2-D Harmonic Osc. with Perturbation

[proto0]

2-D Harmonic Oscillator with Perturbation

Homework Statement

A 2-D harmonic oscillator has an energy Ensubxnsuby and wavefunctions $$\phi$$nsubxnsuby

The first excited states are 2-fold degenerate E$$_{01}$$=E$$_{10}$$=2$$\hbar$$$$\omega$$

What are the energies and wavefunctions if we add the perturbation
H'=gwyp$$_{x}$$?

Homework Equations

En=$$\hbar$$$$\omega$$(nx + ny + 1)

$$\phi$$subnxny=$$\phi$$subnx(x)$$\phi$$subny(y)

H=g$$\omega$$yPsubx

The Attempt at a Solution

I'm unsure exactly how to approach this problem, and I think it's a combination of not knowing exactly how to work with this perturbation and never having dealt with 2-D Harm. Osc. I suppose for the energies just a simple degenerate calculation of the three matrix elements of H' (where I come to trouble working with the ypsubx) and then plugging in for the two fold degeneracy equation. The wavefunctions would be a similar sum over H'mn m!=n. Also I know the wavefunctions (just nx and ny of 1-D 0 and 1 states multiplied together), just don't know where to go from here. Any help would be appreciated. THanks

 

[CompuChip]

Firstly, welcome to PF proto0.

Secondly, a little hint to make your post more legible: I see that you use LaTeX to produce Greek letters, but the subscripts are terrible, if you don't mind me saying so. If you put the entire thing between the TeX tags (and replace the word "sub" with an underscore (_) everywhere, as you did in E$$_{01}$$ it will look much better, e.g.
The first excited states are 2-fold degenerate $$E_{01} = E_{10} = 2 \hbar \omega$$ (note how that looks better, and if you click it you'll see how I made it).

Having said that, I'll await the attachment to be approved and answer your question when I get back
(Excuse me for not really answering your question right now, but I have to go now and don't want to rush into posting something.)

 

[carapauzinho]

Hi, I'm having the same question, but with a perturbation like K'xy

Beeing H' the perturbated hamiltonian, $$H'=H_{0}+K'xy$$

I'm suposed to solve the secular equation right?
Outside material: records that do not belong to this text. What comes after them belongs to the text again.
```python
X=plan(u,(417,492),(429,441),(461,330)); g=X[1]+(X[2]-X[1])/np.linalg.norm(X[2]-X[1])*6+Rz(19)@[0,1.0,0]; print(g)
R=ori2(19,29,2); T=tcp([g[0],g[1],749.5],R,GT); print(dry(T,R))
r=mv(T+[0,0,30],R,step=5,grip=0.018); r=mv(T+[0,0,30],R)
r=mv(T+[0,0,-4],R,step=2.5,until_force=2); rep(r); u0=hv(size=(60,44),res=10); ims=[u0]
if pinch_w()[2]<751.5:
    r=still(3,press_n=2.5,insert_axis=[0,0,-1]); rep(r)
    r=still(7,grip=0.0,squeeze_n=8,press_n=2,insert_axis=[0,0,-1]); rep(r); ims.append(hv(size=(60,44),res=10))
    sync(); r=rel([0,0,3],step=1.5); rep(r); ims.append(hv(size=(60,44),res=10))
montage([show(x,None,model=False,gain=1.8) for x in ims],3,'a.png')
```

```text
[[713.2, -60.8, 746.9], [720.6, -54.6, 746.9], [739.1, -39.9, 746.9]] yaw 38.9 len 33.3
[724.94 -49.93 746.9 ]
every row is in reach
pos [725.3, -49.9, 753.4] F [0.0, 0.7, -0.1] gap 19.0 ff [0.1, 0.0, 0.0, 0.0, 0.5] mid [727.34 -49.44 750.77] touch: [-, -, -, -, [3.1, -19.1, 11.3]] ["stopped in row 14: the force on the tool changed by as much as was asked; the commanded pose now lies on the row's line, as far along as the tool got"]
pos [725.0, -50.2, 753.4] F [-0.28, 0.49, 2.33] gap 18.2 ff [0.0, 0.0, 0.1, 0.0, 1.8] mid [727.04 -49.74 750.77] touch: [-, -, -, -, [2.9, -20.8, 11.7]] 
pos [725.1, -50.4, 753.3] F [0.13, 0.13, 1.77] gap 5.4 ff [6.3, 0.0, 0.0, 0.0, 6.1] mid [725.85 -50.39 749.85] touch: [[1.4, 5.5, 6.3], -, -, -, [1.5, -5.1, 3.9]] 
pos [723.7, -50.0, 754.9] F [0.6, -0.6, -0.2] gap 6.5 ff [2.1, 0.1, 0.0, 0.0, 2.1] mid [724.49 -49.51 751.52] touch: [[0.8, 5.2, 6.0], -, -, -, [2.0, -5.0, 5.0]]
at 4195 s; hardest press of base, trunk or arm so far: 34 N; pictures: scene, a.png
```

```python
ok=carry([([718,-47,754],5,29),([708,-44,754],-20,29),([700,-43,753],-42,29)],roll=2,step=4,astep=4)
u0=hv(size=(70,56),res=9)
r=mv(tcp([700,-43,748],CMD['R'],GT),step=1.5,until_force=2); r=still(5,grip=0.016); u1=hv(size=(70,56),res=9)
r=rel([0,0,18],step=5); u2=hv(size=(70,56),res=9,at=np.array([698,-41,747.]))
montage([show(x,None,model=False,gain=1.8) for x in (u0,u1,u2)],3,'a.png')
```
By calculating the $$H_{ij}$$, is that the way?


Thanks

 

[Dr Transport]

Hi, I'm having the same question, but with a perturbation like K'xy

Beeing H' the perturbated hamiltonian, $$H'=H_{0}+K'xy$$

I'm suposed to solve the secular equation right? By calculating the $$H_{ij}$$, is that the way?


Thanks

Yes, the perturbation $H'=H_{0}+K'xy$ couples states of different levels, remember from c your class you should have seen $<n'|x|n> ~ c_{1}\delta_{n+1,n} + c_{2}\delta_{n-1,n}$. Since your perturbation is separable, you should be able to get it quickly.

 

[carapauzinho]

Got it! Thanks a lot for your help!